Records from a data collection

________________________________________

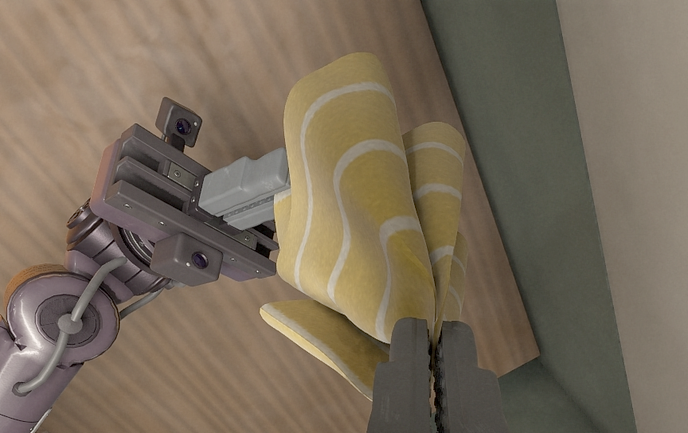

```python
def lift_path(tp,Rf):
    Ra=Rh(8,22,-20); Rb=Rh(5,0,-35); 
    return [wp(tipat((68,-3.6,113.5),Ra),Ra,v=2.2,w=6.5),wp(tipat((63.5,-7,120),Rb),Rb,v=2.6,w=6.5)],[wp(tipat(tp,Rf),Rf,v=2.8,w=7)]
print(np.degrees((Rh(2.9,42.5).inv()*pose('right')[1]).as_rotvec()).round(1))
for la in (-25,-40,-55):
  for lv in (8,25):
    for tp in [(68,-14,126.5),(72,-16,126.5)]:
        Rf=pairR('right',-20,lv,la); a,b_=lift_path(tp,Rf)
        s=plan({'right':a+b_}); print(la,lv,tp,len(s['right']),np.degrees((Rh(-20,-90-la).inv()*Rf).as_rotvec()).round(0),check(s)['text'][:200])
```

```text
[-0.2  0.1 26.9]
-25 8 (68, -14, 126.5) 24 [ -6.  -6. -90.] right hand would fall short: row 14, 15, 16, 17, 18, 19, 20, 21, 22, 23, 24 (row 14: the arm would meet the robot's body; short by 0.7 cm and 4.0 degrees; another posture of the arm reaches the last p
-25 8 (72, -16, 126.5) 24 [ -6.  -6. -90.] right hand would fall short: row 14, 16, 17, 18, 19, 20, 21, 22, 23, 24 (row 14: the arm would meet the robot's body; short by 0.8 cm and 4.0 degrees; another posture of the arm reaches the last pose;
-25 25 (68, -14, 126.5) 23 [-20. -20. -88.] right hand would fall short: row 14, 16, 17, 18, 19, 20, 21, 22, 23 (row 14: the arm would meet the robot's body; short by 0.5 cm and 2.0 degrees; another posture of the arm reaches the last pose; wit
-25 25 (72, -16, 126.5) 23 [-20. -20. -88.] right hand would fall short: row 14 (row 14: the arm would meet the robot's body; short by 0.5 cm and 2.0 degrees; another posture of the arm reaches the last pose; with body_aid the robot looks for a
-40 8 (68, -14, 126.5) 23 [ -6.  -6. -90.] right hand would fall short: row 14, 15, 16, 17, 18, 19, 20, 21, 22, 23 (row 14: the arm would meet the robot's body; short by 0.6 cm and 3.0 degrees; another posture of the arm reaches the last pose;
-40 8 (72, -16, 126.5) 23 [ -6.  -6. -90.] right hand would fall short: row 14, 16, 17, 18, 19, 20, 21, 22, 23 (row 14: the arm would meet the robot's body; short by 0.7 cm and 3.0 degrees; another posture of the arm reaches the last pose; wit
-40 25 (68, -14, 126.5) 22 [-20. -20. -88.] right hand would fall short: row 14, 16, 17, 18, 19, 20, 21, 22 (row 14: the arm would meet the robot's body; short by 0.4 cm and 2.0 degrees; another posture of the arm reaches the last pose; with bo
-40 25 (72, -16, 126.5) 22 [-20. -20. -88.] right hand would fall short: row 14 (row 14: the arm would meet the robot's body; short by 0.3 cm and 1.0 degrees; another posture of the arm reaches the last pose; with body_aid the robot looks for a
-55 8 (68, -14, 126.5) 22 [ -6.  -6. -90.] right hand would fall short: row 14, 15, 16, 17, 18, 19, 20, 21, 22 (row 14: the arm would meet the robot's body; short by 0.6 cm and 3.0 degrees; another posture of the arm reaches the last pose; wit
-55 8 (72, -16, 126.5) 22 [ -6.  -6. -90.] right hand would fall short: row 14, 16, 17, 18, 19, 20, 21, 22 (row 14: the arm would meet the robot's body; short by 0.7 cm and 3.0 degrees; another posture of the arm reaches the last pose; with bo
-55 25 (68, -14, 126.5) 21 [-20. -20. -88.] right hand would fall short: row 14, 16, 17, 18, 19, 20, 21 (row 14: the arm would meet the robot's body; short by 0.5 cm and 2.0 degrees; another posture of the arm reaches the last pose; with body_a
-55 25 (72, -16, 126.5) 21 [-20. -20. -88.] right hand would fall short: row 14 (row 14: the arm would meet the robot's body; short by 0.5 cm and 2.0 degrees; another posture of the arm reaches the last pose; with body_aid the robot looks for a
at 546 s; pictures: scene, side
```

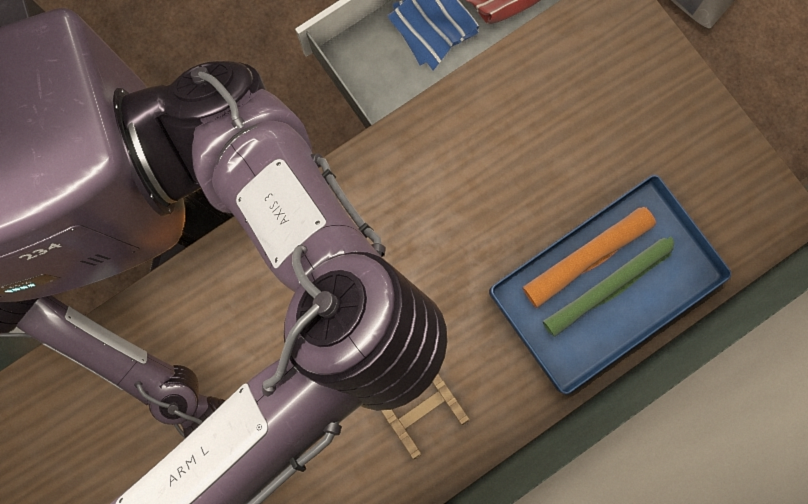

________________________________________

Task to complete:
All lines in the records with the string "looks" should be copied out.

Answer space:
-25 25 (72, -16, 126.5) 23 [-20. -20. -88.] right hand would fall short: row 14 (row 14: the arm would meet the robot's body; short by 0.5 cm and 2.0 degrees; another posture of the arm reaches the last pose; with body_aid the robot looks for a
-40 25 (72, -16, 126.5) 22 [-20. -20. -88.] right hand would fall short: row 14 (row 14: the arm would meet the robot's body; short by 0.3 cm and 1.0 degrees; another posture of the arm reaches the last pose; with body_aid the robot looks for a
-55 25 (72, -16, 126.5) 21 [-20. -20. -88.] right hand would fall short: row 14 (row 14: the arm would meet the robot's body; short by 0.5 cm and 2.0 degrees; another posture of the arm reaches the last pose; with body_aid the robot looks for a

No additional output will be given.